After the enactment of HAVA, all states were required to adopt uniform standards for how to adjudicate ballots where there was a question of voter intent. States developed manuals showing how various types of marks were to be tallied (or considered a non-vote, depending), so that today, in a recount, there is a uniform reference for reviewing questionable ballots. This uniformity means that everyone — candidates, political parties, and the public — are all made aware of how ballots in a post-election challenge will be reviewed.

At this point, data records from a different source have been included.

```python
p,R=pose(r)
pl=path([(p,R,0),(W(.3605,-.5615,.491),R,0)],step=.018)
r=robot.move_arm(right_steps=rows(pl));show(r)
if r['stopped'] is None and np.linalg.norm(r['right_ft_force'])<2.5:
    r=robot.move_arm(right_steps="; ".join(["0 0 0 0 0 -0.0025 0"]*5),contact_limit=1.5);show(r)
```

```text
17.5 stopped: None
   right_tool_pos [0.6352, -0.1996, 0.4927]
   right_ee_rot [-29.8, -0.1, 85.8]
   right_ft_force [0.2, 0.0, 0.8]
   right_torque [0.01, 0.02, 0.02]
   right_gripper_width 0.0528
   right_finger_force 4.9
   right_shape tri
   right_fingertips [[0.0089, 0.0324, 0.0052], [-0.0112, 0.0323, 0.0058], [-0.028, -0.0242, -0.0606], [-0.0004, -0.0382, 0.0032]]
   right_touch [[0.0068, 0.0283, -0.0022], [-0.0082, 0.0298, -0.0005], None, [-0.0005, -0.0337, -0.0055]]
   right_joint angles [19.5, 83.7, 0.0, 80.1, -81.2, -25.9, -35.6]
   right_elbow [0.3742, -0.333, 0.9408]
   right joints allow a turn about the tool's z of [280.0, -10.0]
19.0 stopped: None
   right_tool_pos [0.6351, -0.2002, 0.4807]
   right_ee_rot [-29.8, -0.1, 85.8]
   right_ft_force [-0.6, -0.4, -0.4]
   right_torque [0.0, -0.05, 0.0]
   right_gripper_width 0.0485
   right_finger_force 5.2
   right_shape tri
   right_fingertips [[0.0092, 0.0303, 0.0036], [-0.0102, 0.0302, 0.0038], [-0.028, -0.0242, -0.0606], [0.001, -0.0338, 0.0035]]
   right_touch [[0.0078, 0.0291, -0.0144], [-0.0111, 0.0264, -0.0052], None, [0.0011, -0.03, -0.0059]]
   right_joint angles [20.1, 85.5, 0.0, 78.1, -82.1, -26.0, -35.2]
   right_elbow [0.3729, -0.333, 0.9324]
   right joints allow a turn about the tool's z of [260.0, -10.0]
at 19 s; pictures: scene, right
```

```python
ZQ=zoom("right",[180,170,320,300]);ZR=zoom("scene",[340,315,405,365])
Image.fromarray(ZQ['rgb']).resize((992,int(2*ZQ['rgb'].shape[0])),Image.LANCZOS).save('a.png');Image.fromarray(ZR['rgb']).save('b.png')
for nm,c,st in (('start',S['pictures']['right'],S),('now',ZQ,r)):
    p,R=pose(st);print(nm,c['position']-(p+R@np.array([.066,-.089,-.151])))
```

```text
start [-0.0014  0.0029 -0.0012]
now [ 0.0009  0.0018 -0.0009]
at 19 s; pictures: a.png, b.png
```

In addition to the uniformity in reviewing ballots in a recount, there are also now more post-election audits of election results than there ever have been before. In 40 states and the District of Columbia, audits are conducted after every election to verify that the results are accurate, and the public can be confident in the election outcome. In 31 states, the audit must be completed before the election can be certified, and 9 states conduct their audit after the election has concluded. In almost all cases, these audits involve reviewing a sample of paper ballots to ensure that a hand count of the ballots matches up to the electronic results. These partial recounts often involve individuals representing both political parties coming together to count the ballots and verify that the totals match those in the local election management system.
A Bright Election Future
As readers of this piece have probably already realized, elections are a technical and multilayered process to administer. It’s understandable, then, to have questions about the ins and outs of it. As a longtime election researcher, and a current election administrator, I enjoy the opportunities to provide some answers. In this case, more Americans should know just how far the system has come in the last 25 years. If you told me then what our elections would look like today, I would have been skeptical.
It is true that we need to keep improving our elections and making voting more secure and more accessible, with more public audits that allow everyone to be confident in the results, whether their favorite candidate wins or loses. However, we are building on a strong foundation, much stronger than many people might appreciate.
Thad Hall is the Director, Mercer County (Pa.) Voter Registration and Election Bureau. He has held similar positions in Arizona and South Carolina, and was a member of the professional staff of the National Commission on Federal Election Reform.




Agreed, we have come a long way, Baby... but.
Just as computer network attacks can trigger improvements in database management, the outside criticism can also impel badly needed reforms. And nothing demands more development than both the audit process and EMS certifications. Until election officials quit defending the processes against outside critique, and sit down with the less-credentialed late comers to the game, we'll never see widespread trust in our electoral process. So, let's quit the congratulatory messaging and start listening to some of the newer voices to the conversation. Many of the ones with whom I work, have brought tremendous "surplus intellectual capital" to the election integrity movement. They often have impressive resumes in industry and government, but none of it is election-related. When Ray Kroc was growing McDonalds, he made it a point to invite franchisees from outside industries. This benefitted his firm by injecting new ideas and processes that gave them a competitive advantage. To wit... EVERY state Chief Elections Official would do well to scour the land for such experts in their state and invite them for coffee!